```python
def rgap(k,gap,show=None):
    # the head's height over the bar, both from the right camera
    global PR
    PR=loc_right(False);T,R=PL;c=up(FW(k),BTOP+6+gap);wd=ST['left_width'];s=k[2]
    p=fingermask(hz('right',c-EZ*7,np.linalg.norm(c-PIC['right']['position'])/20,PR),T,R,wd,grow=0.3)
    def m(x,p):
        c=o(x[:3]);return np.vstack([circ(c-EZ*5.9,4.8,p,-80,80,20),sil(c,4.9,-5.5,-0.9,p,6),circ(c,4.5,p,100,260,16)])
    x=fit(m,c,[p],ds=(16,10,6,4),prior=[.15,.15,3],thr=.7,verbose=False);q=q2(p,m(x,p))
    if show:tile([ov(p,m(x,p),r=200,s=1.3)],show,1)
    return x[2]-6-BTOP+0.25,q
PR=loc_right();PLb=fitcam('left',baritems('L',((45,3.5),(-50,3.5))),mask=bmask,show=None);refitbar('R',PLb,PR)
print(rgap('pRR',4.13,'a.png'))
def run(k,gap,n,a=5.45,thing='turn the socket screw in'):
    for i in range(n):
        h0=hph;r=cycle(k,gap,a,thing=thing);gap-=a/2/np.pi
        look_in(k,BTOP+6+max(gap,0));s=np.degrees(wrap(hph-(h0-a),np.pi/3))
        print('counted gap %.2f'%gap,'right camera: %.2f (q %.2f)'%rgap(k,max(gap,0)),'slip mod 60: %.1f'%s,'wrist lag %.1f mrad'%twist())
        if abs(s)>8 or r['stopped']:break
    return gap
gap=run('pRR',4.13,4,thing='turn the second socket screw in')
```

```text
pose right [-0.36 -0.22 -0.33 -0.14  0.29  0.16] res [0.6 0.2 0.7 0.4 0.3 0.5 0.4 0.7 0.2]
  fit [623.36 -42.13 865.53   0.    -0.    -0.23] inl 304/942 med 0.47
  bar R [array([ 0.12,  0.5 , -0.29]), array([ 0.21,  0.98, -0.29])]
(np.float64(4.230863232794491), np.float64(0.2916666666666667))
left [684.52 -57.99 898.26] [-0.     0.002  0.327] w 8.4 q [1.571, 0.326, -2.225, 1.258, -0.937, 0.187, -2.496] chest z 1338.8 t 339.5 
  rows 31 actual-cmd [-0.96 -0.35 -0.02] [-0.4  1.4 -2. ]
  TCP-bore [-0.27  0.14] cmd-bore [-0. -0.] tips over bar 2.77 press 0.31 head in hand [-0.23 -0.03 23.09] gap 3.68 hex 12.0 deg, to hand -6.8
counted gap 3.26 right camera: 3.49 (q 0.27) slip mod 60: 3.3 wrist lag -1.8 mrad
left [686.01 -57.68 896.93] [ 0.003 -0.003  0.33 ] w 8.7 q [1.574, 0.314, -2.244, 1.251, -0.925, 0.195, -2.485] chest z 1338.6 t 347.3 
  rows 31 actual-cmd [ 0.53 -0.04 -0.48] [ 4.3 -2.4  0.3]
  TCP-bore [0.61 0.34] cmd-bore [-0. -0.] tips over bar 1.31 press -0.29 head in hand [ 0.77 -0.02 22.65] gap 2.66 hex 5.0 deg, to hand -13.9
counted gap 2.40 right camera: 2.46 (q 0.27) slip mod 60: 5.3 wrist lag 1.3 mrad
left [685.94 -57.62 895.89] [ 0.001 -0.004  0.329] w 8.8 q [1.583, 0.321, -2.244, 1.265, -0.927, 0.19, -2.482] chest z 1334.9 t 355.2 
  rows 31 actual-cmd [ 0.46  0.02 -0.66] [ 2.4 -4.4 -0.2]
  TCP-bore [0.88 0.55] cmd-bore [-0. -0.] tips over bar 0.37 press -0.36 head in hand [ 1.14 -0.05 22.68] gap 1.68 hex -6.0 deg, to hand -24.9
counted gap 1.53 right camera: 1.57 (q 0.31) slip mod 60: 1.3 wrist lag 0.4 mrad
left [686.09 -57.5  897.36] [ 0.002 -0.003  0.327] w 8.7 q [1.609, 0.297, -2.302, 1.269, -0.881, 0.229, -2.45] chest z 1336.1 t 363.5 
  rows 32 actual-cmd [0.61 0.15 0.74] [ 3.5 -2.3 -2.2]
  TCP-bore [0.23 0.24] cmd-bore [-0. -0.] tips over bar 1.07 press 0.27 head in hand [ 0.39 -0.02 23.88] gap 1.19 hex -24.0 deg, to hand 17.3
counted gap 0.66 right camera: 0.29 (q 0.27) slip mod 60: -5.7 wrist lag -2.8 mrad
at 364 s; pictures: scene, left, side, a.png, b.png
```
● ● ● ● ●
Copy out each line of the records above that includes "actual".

  rows 31 actual-cmd [-0.96 -0.35 -0.02] [-0.4  1.4 -2. ]
  rows 31 actual-cmd [ 0.53 -0.04 -0.48] [ 4.3 -2.4  0.3]
  rows 31 actual-cmd [ 0.46  0.02 -0.66] [ 2.4 -4.4 -0.2]
  rows 32 actual-cmd [0.61 0.15 0.74] [ 3.5 -2.3 -2.2]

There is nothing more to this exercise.